The Wall Street Journal has released results of an investigation of the timing of stock option grant dates and resulting gains. The study found that six companies had granted options on days that were peculiarly advantageous - and the odds of that timing being serendipitous were around 300 billion-to-1. One of the six CEOs resigned immediately.

I was not shocked at this revelation because I know several companies that have done this and weren't among the six the Journal "outed" in their study. But the Journal's methodology - while conducted, reviewed and blessed by academics - still reflects some naiveté about how easy it is to game the system.

If the Journal had asked me how to go about looking for such manipulation, I would have told them to look for odd variations in the timing of grants, regardless of share price. The academics were chasing their tail with the methodology they used. Had they used my approach, which I will not fully disclose here, they would have found dozens of companies that had coincidentally granted options at opportune times. I don't have a Ph.D. after my name and my opinion may not count, but I can tell you that my methodology turns up a lot more than six companies. These types of abuses are widespread, difficult to identify, almost impossible to regulate, and at the core of the deterioration of integrity in American business practices.

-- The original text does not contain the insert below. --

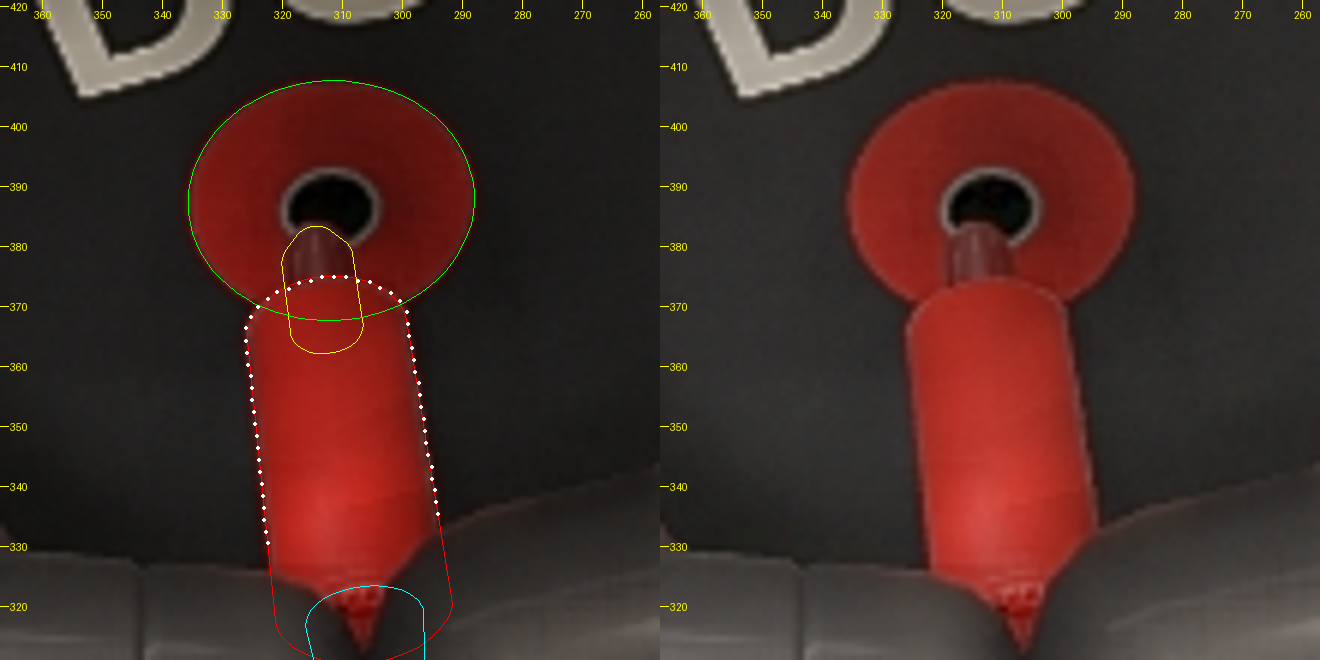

My model of compensation integrity, developed for The Integrity Institute, looks at a number of metrics that identify compensation practices that undermine the sustainability of businesses. Stay tuned over the next couple of months as the executive compensation disclosure season gives us thousands of data points to scrutinize. Don't be distracted by the "big numbers" approach that journalists like. It's not how many points you score, it's whether you played by the rules to score them.

Thursday, December 01, 2005

When Nobody Likes Your Pay Plan -

Imagine submitting a compensation proposal and having the following groups express vehement opposition to it: The United Auto Workers, United Steel Workers, a U.S. Government agency (The Pension Benefit Guaranty Corp.), bondholder Wilmington Trust, pension funds in the states of Mississippi and Oklahoma, another pension fund in The Netherlands, and an investment fund manager in Austria.

This is what Delphi Corp. accomplished with their executive compensation proposal. Apparently the rank-and-file employees at Delphi are terribly overpaid, so they will need to take a reduction from a current average wage of $26 to about $12.50 per hour. The executives and managers at Delphi, as the CEO describes the situation, are terribly underpaid and need approximately $500 million, including 10% of the equity in the post-bankruptcy company, to be retained and motivated.

I forgot to mention that aspect of the story. Delphi filed for bankruptcy, and the executive and management team that presided over that failure - including accounting fraud and a $400 million underfunding of the employee pension plan - is the team that needs to be retained and motivated.

On 5 January, a U.S. Bankruptcy Court Judge will hear the proposal.